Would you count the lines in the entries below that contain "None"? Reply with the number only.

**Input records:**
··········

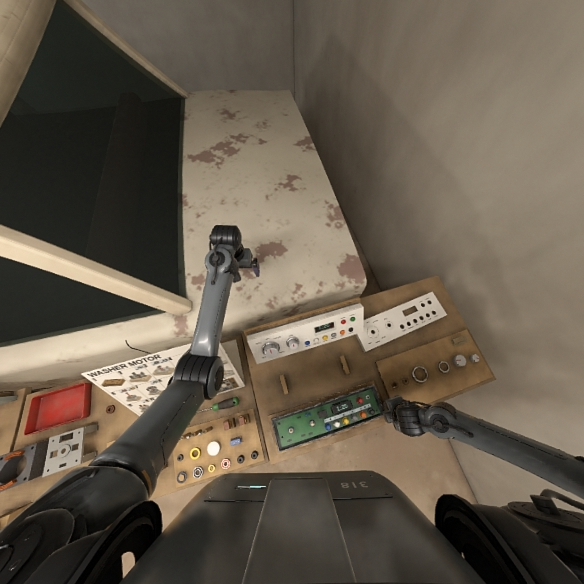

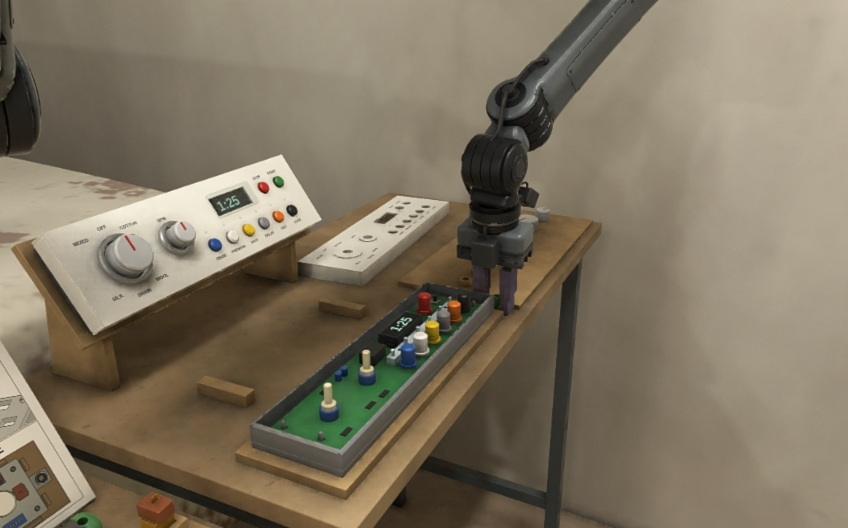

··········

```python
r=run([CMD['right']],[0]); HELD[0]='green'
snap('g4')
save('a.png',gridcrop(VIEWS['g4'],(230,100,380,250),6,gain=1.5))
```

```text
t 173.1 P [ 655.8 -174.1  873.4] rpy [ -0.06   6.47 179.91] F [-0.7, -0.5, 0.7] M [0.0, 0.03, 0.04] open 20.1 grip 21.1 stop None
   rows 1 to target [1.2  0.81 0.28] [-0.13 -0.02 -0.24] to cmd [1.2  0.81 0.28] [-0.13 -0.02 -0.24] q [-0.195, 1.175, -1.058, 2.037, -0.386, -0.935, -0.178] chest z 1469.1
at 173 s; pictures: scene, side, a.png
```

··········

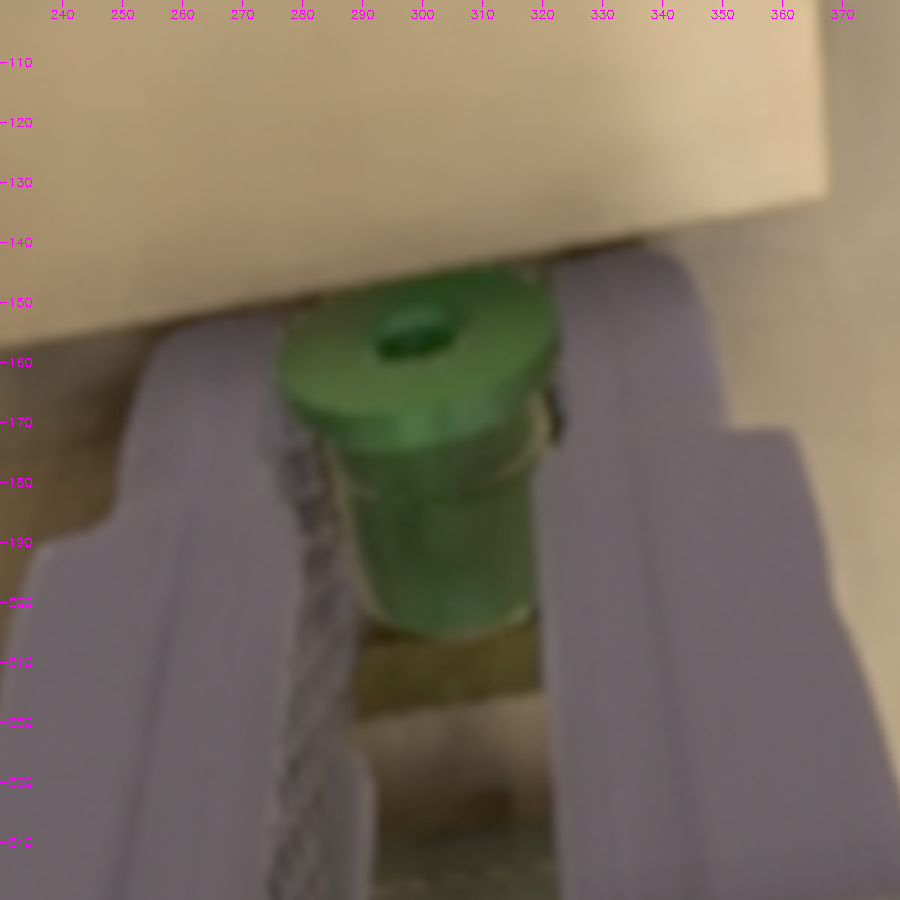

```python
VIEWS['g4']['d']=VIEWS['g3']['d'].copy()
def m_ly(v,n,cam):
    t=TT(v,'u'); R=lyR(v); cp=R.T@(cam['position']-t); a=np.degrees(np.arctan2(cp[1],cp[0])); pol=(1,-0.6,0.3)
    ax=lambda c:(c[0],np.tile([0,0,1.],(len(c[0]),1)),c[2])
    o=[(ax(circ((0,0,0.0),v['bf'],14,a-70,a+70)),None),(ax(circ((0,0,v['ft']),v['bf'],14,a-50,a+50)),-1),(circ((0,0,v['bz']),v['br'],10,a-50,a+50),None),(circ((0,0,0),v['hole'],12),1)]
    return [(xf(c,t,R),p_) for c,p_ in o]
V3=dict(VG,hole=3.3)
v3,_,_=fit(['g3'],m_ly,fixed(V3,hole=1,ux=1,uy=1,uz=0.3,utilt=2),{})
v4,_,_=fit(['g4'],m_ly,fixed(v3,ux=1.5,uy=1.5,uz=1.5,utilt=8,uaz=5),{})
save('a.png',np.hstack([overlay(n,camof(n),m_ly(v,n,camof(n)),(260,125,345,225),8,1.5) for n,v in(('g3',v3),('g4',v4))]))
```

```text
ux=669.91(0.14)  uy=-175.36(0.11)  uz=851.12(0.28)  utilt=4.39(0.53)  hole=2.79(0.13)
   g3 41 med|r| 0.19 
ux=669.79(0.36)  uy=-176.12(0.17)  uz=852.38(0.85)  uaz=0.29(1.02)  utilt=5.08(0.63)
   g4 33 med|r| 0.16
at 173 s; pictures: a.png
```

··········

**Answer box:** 2